I was unable to post yesterday due to a widespread internet outage in our area, but I'll pick up with the topic of my last posting.

So, while the progressive politicians may have had good intent in their diversion of the “peace dividend” to other programs after the Vietnam War, these defense cuts caused unintended consequences for the military forces leading to the “hollow force” which was attributed to Jimmy Carter’s watch.  Moreover this systematic depletion of the Constitutionally-critical armed services had a devastating effect on fielding and maintenance of equipment, living conditions for the troops and their families, and on the troops’ economic parity with comparable civilian occupations.  And believe me, you can never pay enough to these brave men and women for what they do on a daily basis, sacrificing their health, their lives, and even their families on the altar of devotion to duty, honor, and country.  But the impact on the forces did not stop at the well-known, widely-reported, and easily-quantifiable financial detriment.  In such an environment where people are making tremendous sacrifices and then receive the unmistakable message that the American people simply do not care (or at least the politicians speaking on their behalf do not care), you can bet that there will be a tragic and widespread malaise that will eat at the moral fabric of good order and discipline in all the services. 

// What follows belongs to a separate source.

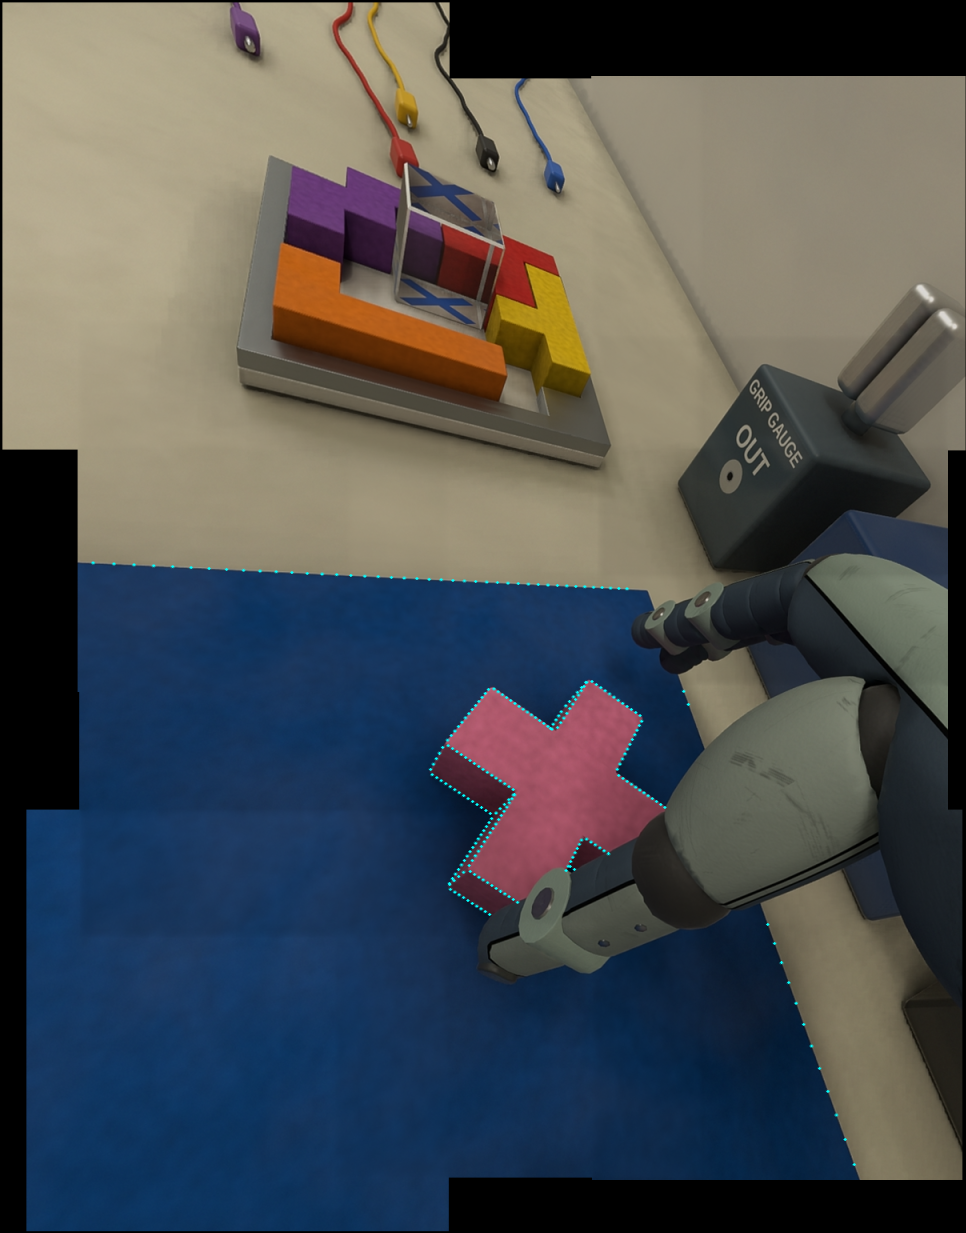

Sure enough, the troops received the message loud and clear.  That, coupled with a pervasive failure in the professionalism of military leaders of that era, led to the ubiquitous, unbridled social problems in the military of the late 70’s and early 80’s.  During that era, many military leaders focused on “careerism” and not on their moral and professional responsibility to the people they led.  This is a subject that has been addressed by numerous authors, so I won’t go into it any further here, but suffice it to say that I was a first-hand witness to the “hollow military” since I served my enlisted tour of duty during that era (1979-1892).  There were rampant drug use problems in many places in the services, partly a result of where our culture was at the time, but largely an outcome of the morale and leadership breakdown.  And lastly but perhaps more importantly, although the military was one of the first professional institutions in our country to address racial integration, there was still much racial division and resentment between blacks and whites, and believe me, it went both ways.  Racism is never a good thing.

This last issue probably bothered me most about military service during that era.  During my high school days, while some (thankfully, not all) of my peers were learning about and participating in social exclusion, I had adopted the egalitarian attitude that was espoused by the hippie culture of the  60’s and 70’s, picking it up from various friends and people I met while working at a restaurant and a grocery store.  I considered everyone I met as my equal and as a potential friend.  This attitude would define my career.  I should say, at this point that, like all people, I have my flaws as well.  There were a handful of times in my youth where I did not live up to those egalitarian and compassionate values, but in those times, God immediately convicted me of my un-Christian attitude and shamed me into ridding my mind and heart of any and all prejudice toward others.  Of course, while I embraced the brotherhood and sisterhood of all people while I was still very young, God would still have to spend a lifetime ridding me of my lingering judgmental attitude toward others in various life situations such as driving.  Unfortunately, this judgmental attitude is all too common for almost everyone, to some degree, until God reveals our ignorance to us and trains us out of it.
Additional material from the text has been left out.